NGIF Short Interest

Nuveen Global Infrastructure Fund: ETF Class Shares (NGIF) operates in the Financial Services sector, specifically the Asset Management industry, with a market capitalization near $15.7M, listed on AMEX, carrying a beta of 0.00 to the broader market. NGIF is actively managed, seeking to provide a diversified portfolio of global infrastructure-related companies by investing its assets in equity securities of infrastructure companies globally, including those involved in the ownership, development, construction, and operation of critical infrastructure assets such as utilities, transportation networks, healthcare facilities, and energy resources. public since 2026-06-03.
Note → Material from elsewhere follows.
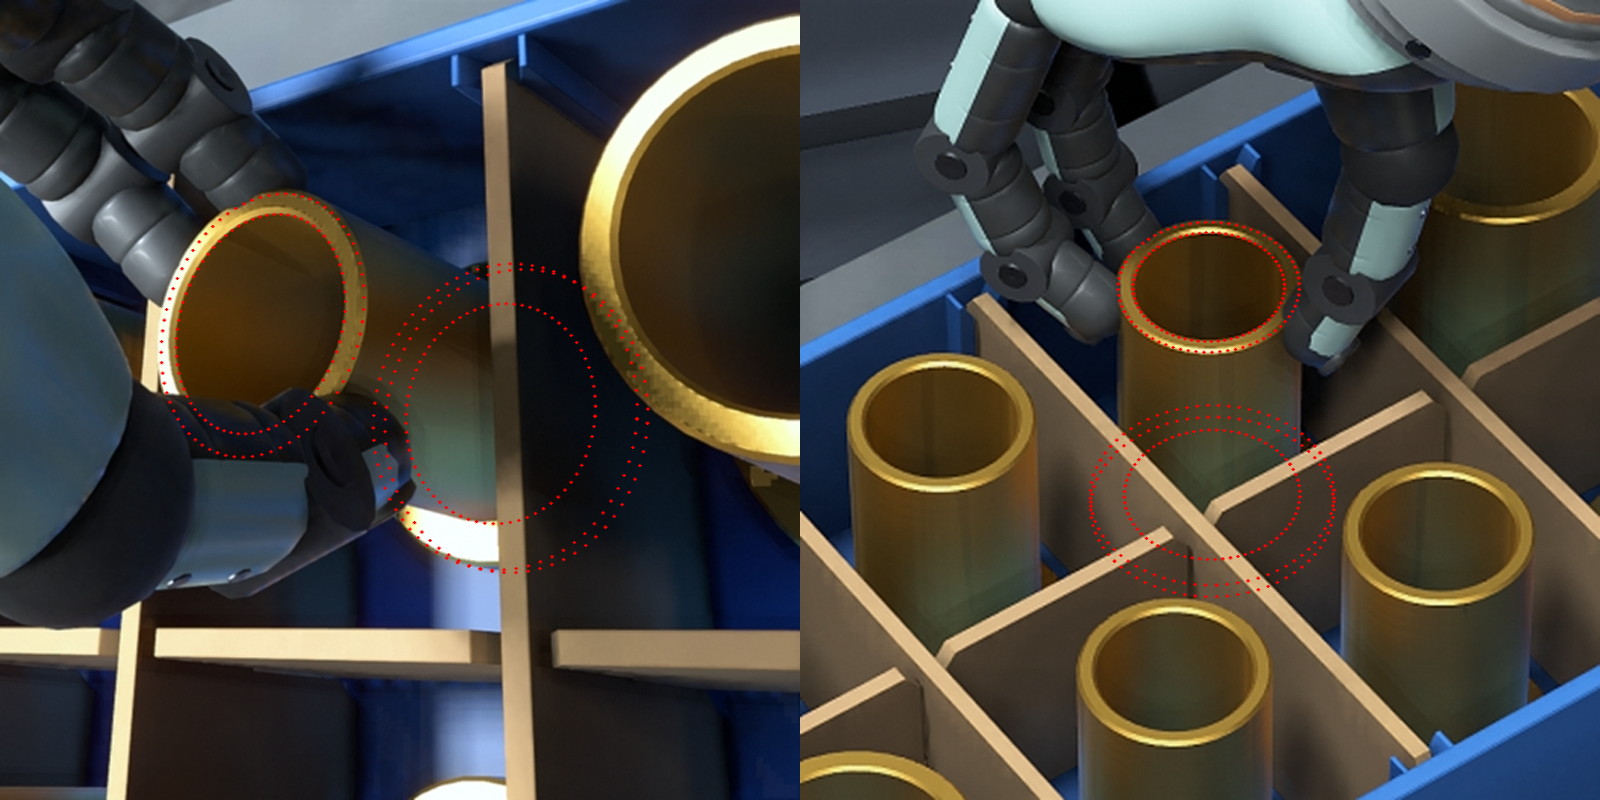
Short interest is the total number of shares currently sold short and not yet covered, reported bi-monthly by FINRA. Days to cover (short interest divided by average daily volume) indicates how long it would take short sellers to close positions, with higher values signaling greater squeeze potential.

Settlement Date
2026-06-30
Short Interest
1.3K
Previous Short Interest
1.2K
Change
7.46%
Days to Cover
2.95
Avg Daily Volume
454
Avg Days to Cover (2 reports)
1.98

Showing 2 bi-monthly FINRA short interest reports for Nuveen Global Infrastructure Fund: ETF Class Shares.
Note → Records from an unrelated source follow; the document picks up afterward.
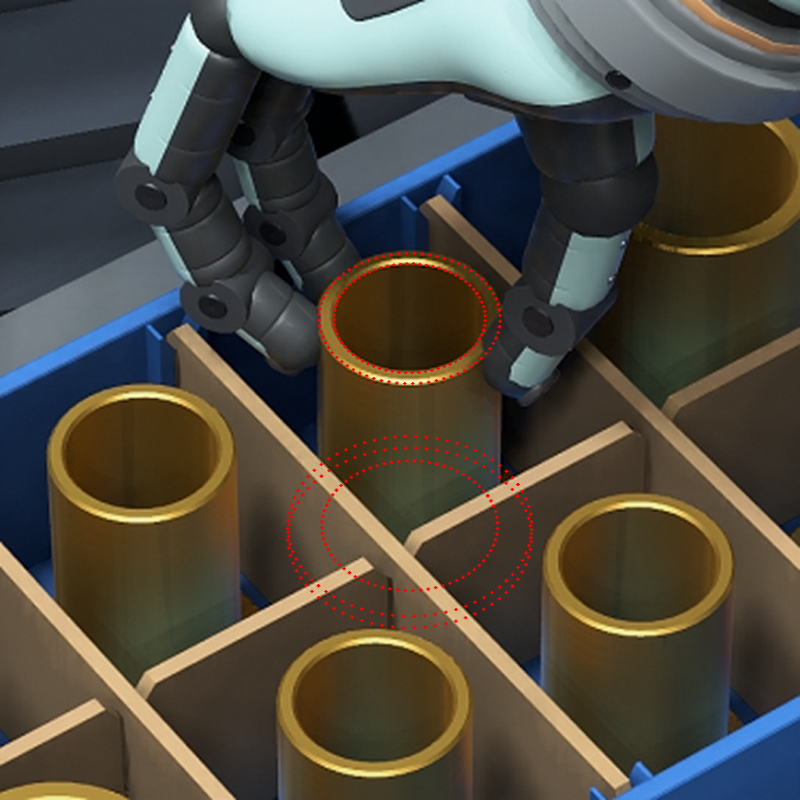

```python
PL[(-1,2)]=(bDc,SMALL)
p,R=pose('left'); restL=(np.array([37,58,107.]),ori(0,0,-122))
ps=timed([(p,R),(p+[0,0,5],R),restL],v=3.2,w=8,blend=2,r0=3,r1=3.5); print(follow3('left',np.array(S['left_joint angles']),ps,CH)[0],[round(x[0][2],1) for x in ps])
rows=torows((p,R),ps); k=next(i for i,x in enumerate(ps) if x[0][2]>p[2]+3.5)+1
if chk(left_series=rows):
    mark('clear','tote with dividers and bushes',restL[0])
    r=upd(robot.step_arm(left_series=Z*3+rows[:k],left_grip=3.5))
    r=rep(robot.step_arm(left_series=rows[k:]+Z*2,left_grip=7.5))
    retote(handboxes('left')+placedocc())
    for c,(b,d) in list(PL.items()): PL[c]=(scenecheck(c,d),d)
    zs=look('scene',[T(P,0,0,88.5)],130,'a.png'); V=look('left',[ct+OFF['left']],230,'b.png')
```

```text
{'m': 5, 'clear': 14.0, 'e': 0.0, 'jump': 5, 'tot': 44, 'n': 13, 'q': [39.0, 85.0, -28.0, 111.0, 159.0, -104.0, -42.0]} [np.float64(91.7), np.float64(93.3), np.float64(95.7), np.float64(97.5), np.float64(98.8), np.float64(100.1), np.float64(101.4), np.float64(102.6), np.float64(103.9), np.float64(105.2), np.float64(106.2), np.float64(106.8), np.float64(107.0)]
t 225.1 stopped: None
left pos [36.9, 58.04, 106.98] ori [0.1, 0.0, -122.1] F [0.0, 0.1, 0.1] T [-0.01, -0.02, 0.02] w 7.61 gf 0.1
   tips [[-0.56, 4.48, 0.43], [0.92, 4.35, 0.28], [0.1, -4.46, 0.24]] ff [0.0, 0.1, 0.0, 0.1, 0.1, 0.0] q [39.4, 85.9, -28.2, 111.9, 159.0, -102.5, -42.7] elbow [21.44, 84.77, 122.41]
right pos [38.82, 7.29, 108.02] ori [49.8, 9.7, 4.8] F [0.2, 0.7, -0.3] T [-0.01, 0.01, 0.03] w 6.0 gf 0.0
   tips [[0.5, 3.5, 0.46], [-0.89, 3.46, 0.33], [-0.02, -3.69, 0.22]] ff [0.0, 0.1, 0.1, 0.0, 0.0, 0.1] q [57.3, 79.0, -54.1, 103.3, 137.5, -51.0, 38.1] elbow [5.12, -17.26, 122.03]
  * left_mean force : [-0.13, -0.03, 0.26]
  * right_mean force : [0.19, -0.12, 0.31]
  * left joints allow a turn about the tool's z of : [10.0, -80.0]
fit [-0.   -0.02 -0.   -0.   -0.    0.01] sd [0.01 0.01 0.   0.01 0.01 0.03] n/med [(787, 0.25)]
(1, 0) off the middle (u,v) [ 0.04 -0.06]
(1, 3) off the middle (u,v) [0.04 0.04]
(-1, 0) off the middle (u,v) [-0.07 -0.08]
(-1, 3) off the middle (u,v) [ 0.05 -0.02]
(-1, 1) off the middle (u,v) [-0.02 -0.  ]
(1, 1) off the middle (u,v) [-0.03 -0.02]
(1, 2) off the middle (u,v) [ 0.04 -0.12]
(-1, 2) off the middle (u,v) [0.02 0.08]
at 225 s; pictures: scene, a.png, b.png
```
Learn how short interest is reported and how to read the data →

Frequently asked NGIF short interest questions

What is the current NGIF short interest?
As of the Jun 30, 2026 settlement, Nuveen Global Infrastructure Fund: ETF Class Shares (NGIF) short interest is 1.3K shares, a +7.46% change from the prior period. FINRA publishes short interest twice monthly on the 15th and last business day of each month under Rule 4560.
What is the NGIF days-to-cover ratio?
Days-to-cover is 2.95, calculated as short interest divided by average daily volume. It estimates how many trading days closing all short positions would consume given typical liquidity. Values above 5 days are commonly cited as elevated; values above 10 days are squeeze-relevant.
How does NGIF short interest affect options pricing?
High short interest changes options pricing through three mechanics: borrow-rebate effects (synthetic long stock trades below frictionless put-call parity by approximately the borrow rebate when shares are hard-to-borrow), gamma-squeeze setup risk (if dealers are short gamma against retail call buying, dealer hedge flow can amplify upward moves), and elevated event-vol pricing on names with squeeze potential. See the canonical short-interest documentation for the full mechanism.